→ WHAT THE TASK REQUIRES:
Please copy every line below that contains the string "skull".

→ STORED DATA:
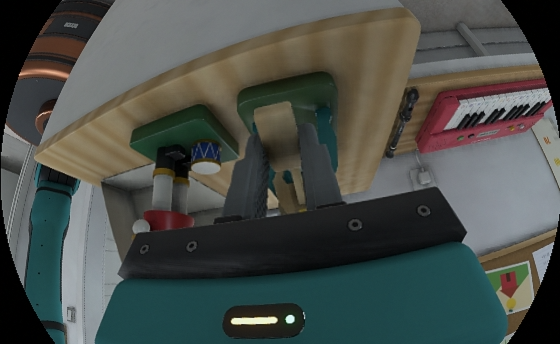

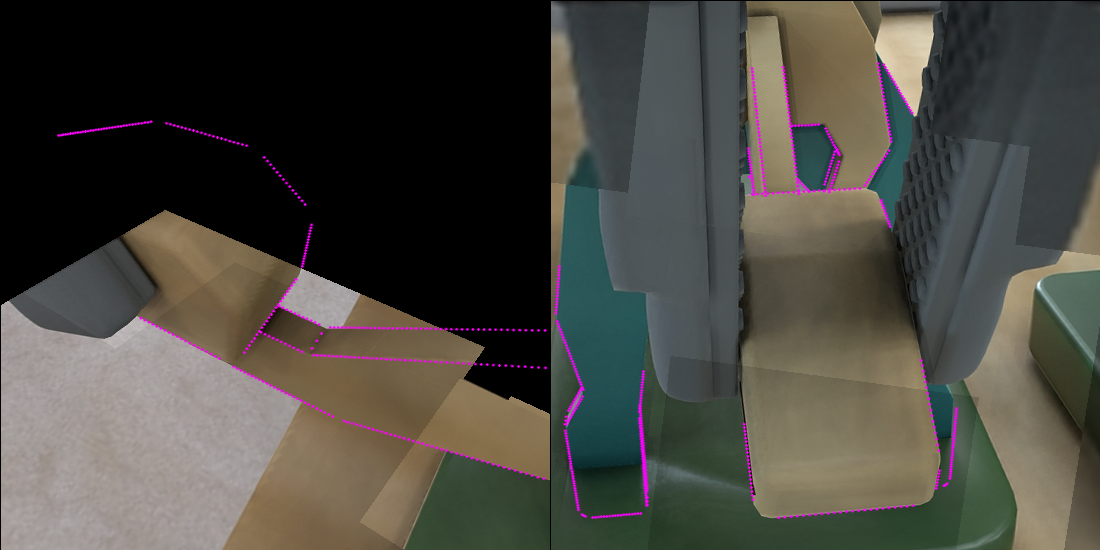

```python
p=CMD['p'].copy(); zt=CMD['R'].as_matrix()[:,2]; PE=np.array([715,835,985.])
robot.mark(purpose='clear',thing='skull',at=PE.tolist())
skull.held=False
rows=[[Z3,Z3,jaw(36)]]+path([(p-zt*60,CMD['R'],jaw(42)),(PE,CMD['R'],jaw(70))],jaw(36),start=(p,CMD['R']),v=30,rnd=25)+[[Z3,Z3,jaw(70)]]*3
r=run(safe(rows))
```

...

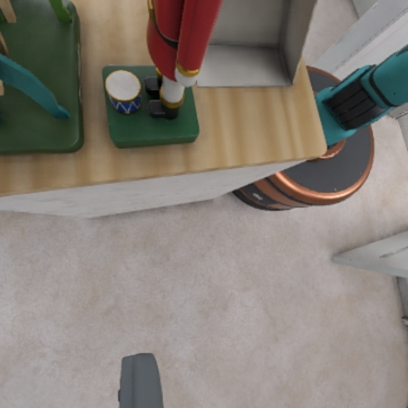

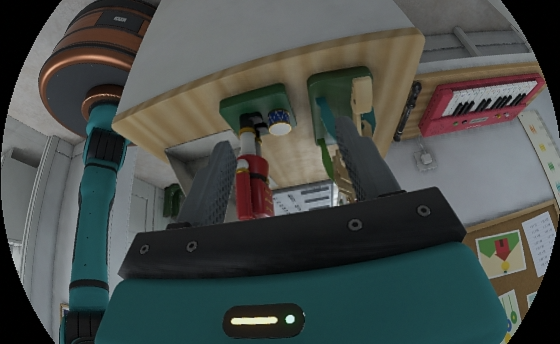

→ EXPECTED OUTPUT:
robot.mark(purpose='clear',thing='skull',at=PE.tolist())
skull.held=False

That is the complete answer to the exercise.